Imagine you discover a product, which appears on the EU market with the exact same specifications as your own. You realise that your blueprints were stolen and your production processes were copied down to the very last detail by a competitor, who has not invested any time or money into developing this know-how. Unfortunately, studies confirm that these situations occur more and more to the detriment of innovative companies, usually the smaller ones with limited human and financial means to seek remedies(1).
Differences in EU Member State legislation mean that levels of protection of trade secrets(2) vary considerably from one European country to another. The proposal therefore aims to harmonise EU Member State laws by setting a common definition of what constitutes a trade secret and by providing a framework for victims of trade secret theft to claim reparations. This will enable companies of all sizes to effectively protect themselves against dishonest practices. One coherent EU-wide legislation will also discourage misappropriation attempts and efforts to place goods produced from stolen know-how on the market. A common EU approach will also create a secure environment conducive to innovation, where valuable know-how can be exchanged between companies(3).

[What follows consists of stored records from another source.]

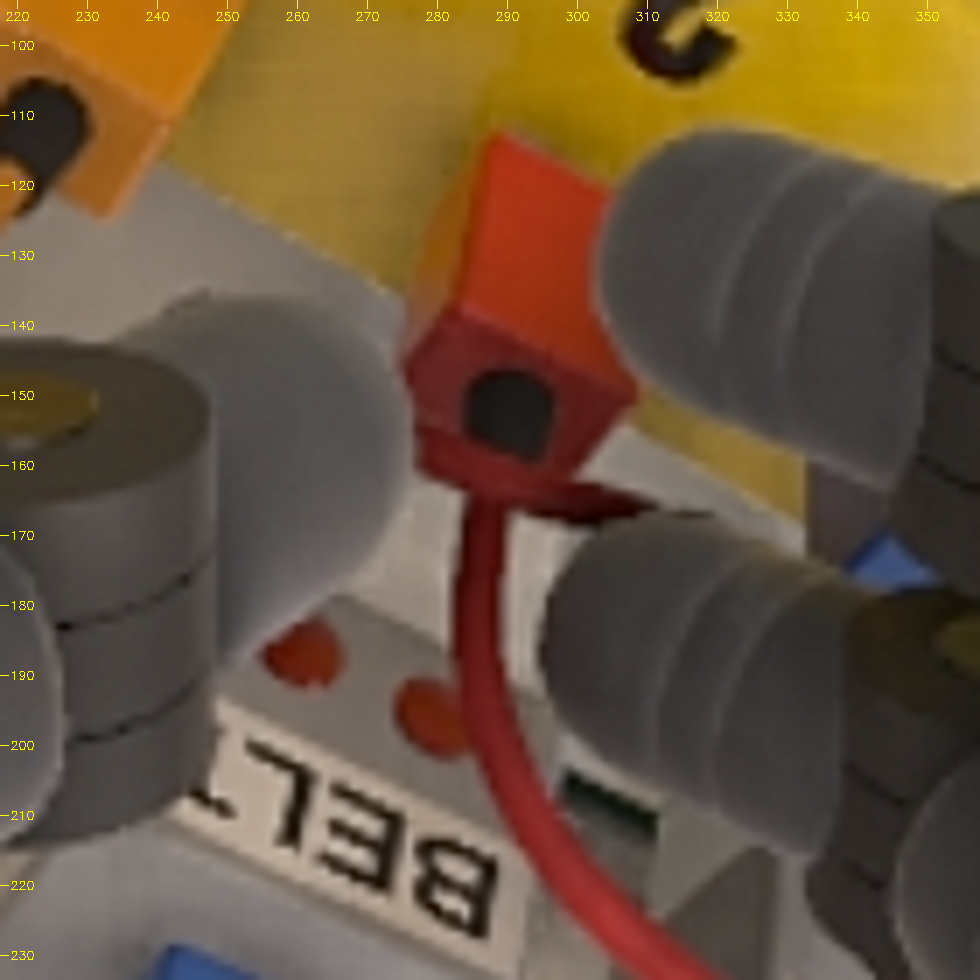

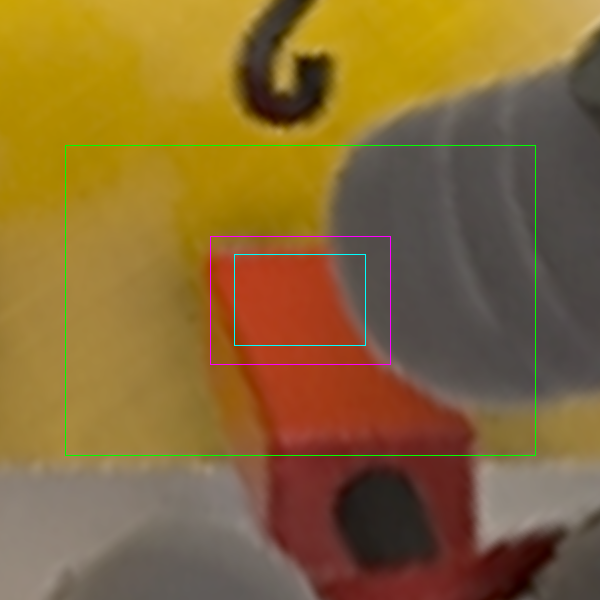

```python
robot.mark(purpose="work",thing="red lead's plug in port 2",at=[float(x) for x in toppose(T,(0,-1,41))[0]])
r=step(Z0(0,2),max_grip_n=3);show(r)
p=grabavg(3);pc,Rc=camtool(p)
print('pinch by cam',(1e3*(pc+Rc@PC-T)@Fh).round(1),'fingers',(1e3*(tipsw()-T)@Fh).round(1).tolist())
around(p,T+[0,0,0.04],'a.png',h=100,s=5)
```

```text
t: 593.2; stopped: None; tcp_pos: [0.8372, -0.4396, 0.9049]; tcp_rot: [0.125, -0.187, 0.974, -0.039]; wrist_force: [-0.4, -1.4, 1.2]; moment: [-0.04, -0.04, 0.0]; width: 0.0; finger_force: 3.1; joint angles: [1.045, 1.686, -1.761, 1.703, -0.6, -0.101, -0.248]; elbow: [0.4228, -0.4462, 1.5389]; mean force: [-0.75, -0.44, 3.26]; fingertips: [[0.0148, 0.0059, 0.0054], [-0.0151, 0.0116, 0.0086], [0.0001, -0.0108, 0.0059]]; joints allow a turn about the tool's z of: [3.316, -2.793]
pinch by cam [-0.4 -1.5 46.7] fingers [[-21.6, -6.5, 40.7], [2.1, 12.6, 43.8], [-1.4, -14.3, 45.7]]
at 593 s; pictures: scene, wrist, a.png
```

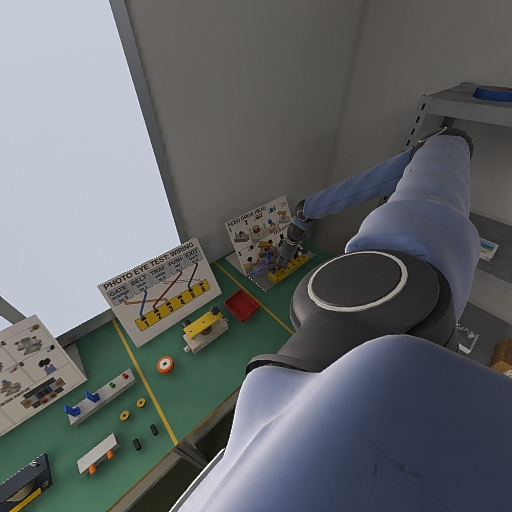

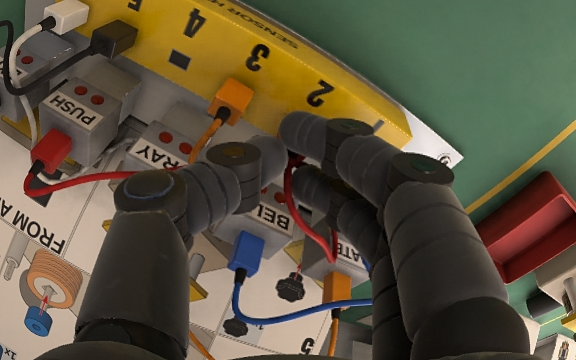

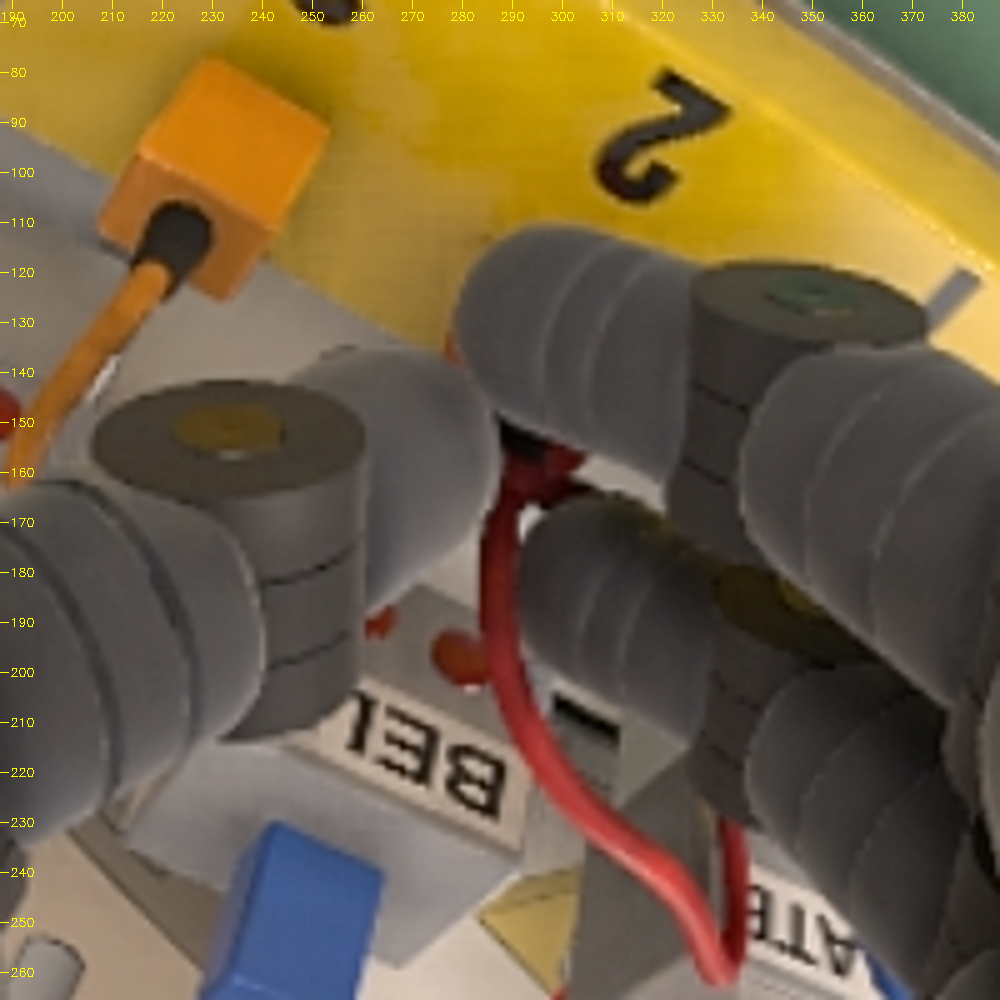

Throughout discussions in the European Parliament though, a campaign was launched to bring down this legislation on the basis that it would reinforce the corporate diktat on information, undermining our health and environment standards, worker mobility and free speech. Ahead of the final negotiations starting this September, the campaign’s instigators have transformed a very technical debate into an emotional one. Yet so far they have failed to sway decision-makers as the amended European Parliament text contains robust language to assuage their fears.
Firstly, the draft proposal now explicitly states upfront that it does not affect the application of EU or national rules requiring trade secret holders to disclose trade secrets for reasons of public interest. This means that industries required to disclose information to EU or national regulatory authorities (e.g. European Medicines Agency / Chemicals Agency) will continue to be subject to the existing regime. Pharmaceutical and chemical companies will therefore not be able to use this Directive to hide dangerous side effects revealed by clinical studies or conceal the nature of chemicals they release into the nature.
Secondly, the draft proposal will not prevent workers from moving to competitors. They remain protected by national labour law prescriptions, which the Directive does not affect in any shape of form. The affirmation that the limitation period will lock-in workers in their current jobs is also bad faith: the 3 years proposed only sets the time-lapse during which a company may take legal action after a trade secret misappropriation. It would not prevent an employee from moving to a competing firm even if he or she had stolen your prototype or the formula of one of your perfumes. In fact in most cases where employees were involved in the theft, they had already joined another company before any legal action was taken! One positive addition in the Parliament text though is the explicit confirmation that experience and skills acquired by employees shall not be considered as trade secrets. This know how belongs to workers and is very different from a laptop containing your marketing plans for next year.
Finally, the European Parliament draft proposal equally protects freedom of expression and information, as well as whistleblowing activities. It clarifies that journalists will be exempt from the application of the measures in the Directive even if they have been led to detain and illegally disclose a trade secret during an investigation. Similarly, sources will have the opportunity to benefit from this exemption even if they report a misconduct, wrongdoing, fraud or illegal activity, in order to defend the public interest. A catch-all clause enables the acquisition, use and disclosure of confidential know-how for protecting a general public interest or any other legitimate interest. In that sense, this piece of legislation would never have prevented the revelations in the Luxleaks scandals as detractors often claim. On the contrary, it would have confirmed that the disclosure of trade secrets by journalist Edouard Perrin was lawful.
The European legislators still have to come to a final agreement on this proposal, in order to set up rules that encourage innovation, investment as well as fair and honest competition across European borders. So far, the absence of clear EU rules has too often enabled misappropriations of confidential business information to go unpunished. Products based on stolen trade secrets should not be allowed to compete with other legitimate creations resulting from laborious and costly research. EU legislators know this and should adopt this Directive swiftly.
(1) In 2012, 18% of European companies reported theft of their trade secrets; in 2013, this figure rose to one in four.
(2) A trade secret is a valuable piece of information which is treated as confidential. It gives the enterprise who developed it through often laborious and costly research a competitive advantage over its rivals. Such knowledge can include new manufacturing processes, improved recipes, or information on whom to buy from and whom to sell to.
(3) In the current jigsaw of EU legislation, surveys highlight that businesses refrain from developing partnerships across borders or funding start-ups in markets with little or no protection for trade secrets.